Camwood Carats
Published in

Camwood Carats


We had been too tired to deliberate or listen anymore; we just wanted to close the delegates’ symposium. That was why the anchor said anyone of us could volunteer to give a brief vote of thanks.

“Two minutes,” he said.

Elvis mounted the podium and began.

“I am honoured to represent all the members by giving the vote of thanks to our amiable and reputable speakers. It has been such a pleasure being here today. We have learned a lot and I anticipate that each one of us would impact our individual communities positively.

“Waste disposal is a challenge many Nigerians encounter daily. We all are guilty of refuse dumping in the bush or open gutters, or the littering of our streets and roads with empty sachets of ‘pure water.’

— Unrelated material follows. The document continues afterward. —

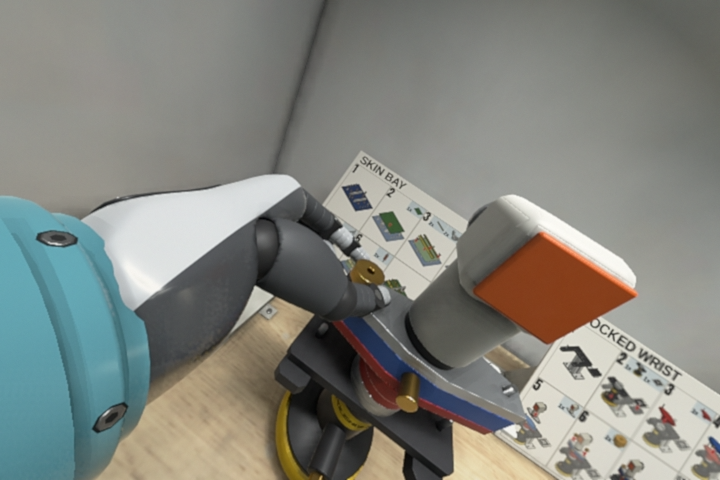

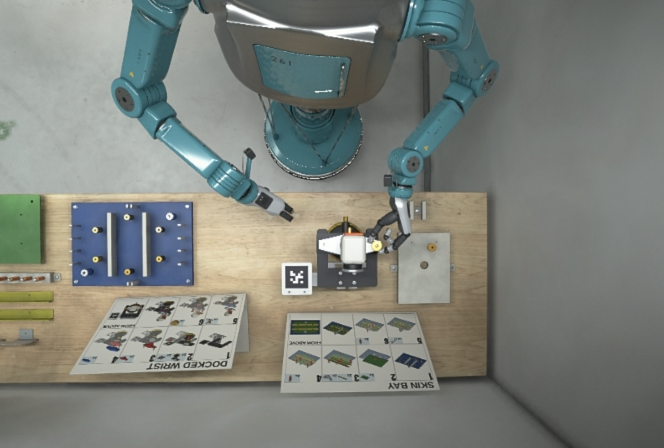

“Not only is this a problem hazardous to man’s health, it also poses a catastrophic menace to the ecosystem. Most assuredly, an occasion as this where the brightest of minds gather to unearth a panacea is a praiseworthy one.

“From the commencement of the programme to its closing, it has been a fine experience. Our speakers did not just lecture dryly, they educated us. The atmosphere was warm and cordial. The pastries were lush, the meals mouth-watering. The souvenirs are classic, peculiar. What more can one expect of a symposium in a centre that cost millions of naira?”

I looked at Elvis, dumbfounded. What part of “two minutes” did he not understand? He was already converting the vote of thanks to a full speech. Anyway, I think the mic was tired at that point, because it just simply stopped working.